首页 -> 2005年第4期

直谏李建军

作者:金赫楠




  写下这个题目,其实心中颇有些忐忑。因为说起来,李建军还曾经是我的一课之师——今年春天在北京参加鲁讯文学院中青年批评家高级研讨班,李建军博士曾有一个讲座。所以特别查了字典,“谏”本义为“直言规劝”,本是个极好的词,但是现在太多的好词都被莫名其妙的引申义给搞得含义暧昧。尤其是李建军本人就曾经在“直谏”的名义下痛骂陕军,所以从这个逻辑出发,我的“直谏”好像就也很带了些不恭的嫌疑。

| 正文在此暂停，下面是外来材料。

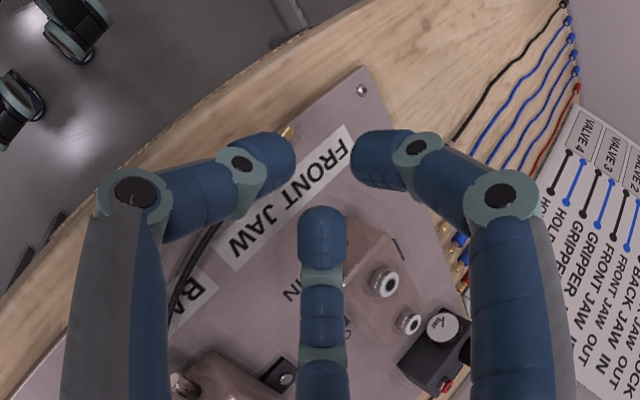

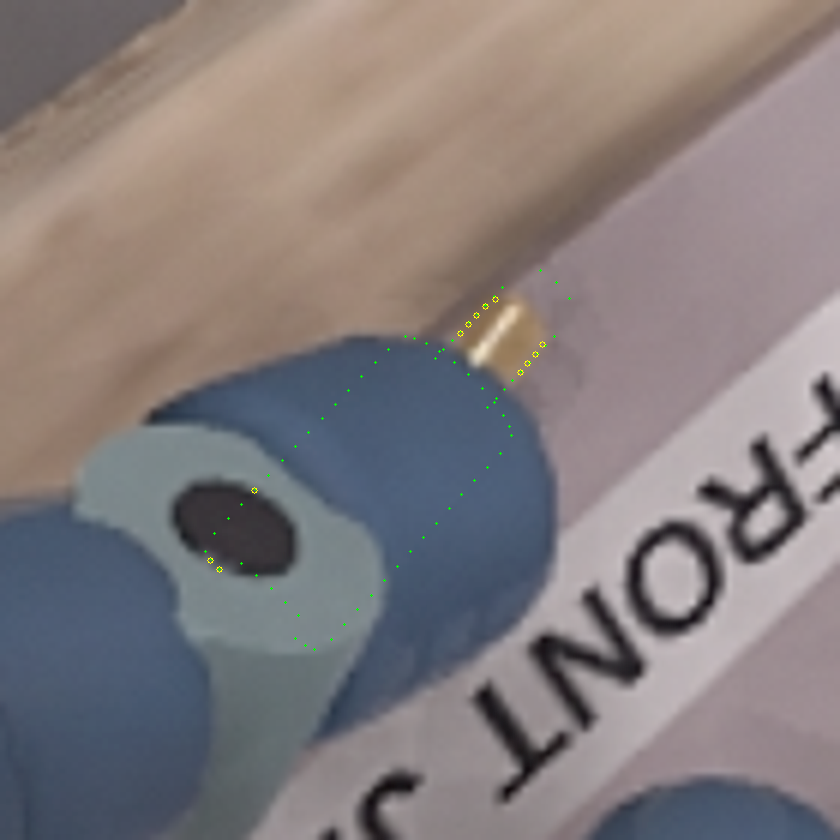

  无奈拜读过李建军的多篇大作,渐渐生出了太多的不满。之前我一直还都沉默着,心想他成名之后会慢慢收手吧,我也没有必要和他唇枪舌剑地多说废话,给本来已经颇不消停的文学批评界再添乱。可是直到面对面地听到李博士的讲座,他仍然在滔滔不绝、慷慨激昂地重复自己那几个世纪以前流行的文学批评观,仍然在振振有词地强调着自己痛骂那些名家名作的高尚性和必要性,并再次义愤填膺地表示,对那些不符合他胃口的作家作品“决不放过”,我是真的感觉忍无可忍了。
  
  道德过敏与文学洁癖——李氏批评标准
  
  读到李建军的文章,我每每总会不自觉地产生一种亲切感,因为他的文学批评观念总让我想起在大学读书时的文艺理论课。我读大学是在1998年至2002年,但是学校使用的教材却是1980年代初出版的文学理论书。关于文学批评的标准,书里就给出两条:政治标准和艺术标准。不过近来从师妹师弟那里得知,现在他们已经换了新的教材,文学批评的标准也复杂起来了。

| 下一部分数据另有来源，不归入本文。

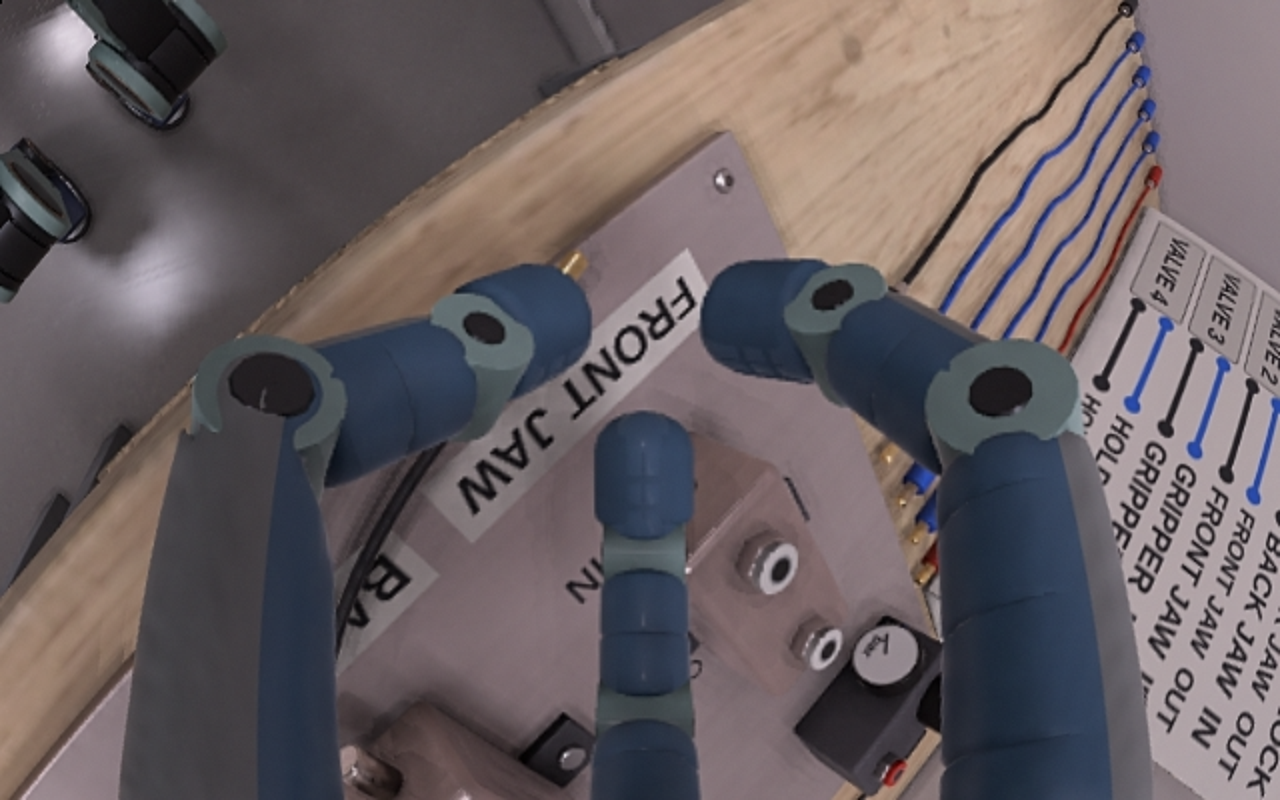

  可是李建军博士的文学批评标准似乎还一直停留在更为久远的年代。我们先来看下面几个关于小说的说法:
  小说世界本质上是伦理世界,只有那些包含伟大的伦理精神的作品,才能有持久和巨大的影响力。
  小说……不仅有助于人们认识和理解人生世态的真相,而且还是一股荡污化秽、激浊扬清的道德净化器和伦理过滤器。
  小说……不能缺少诗意的道德态度与伦理激情。
  小说就是道德说服和伦理向善。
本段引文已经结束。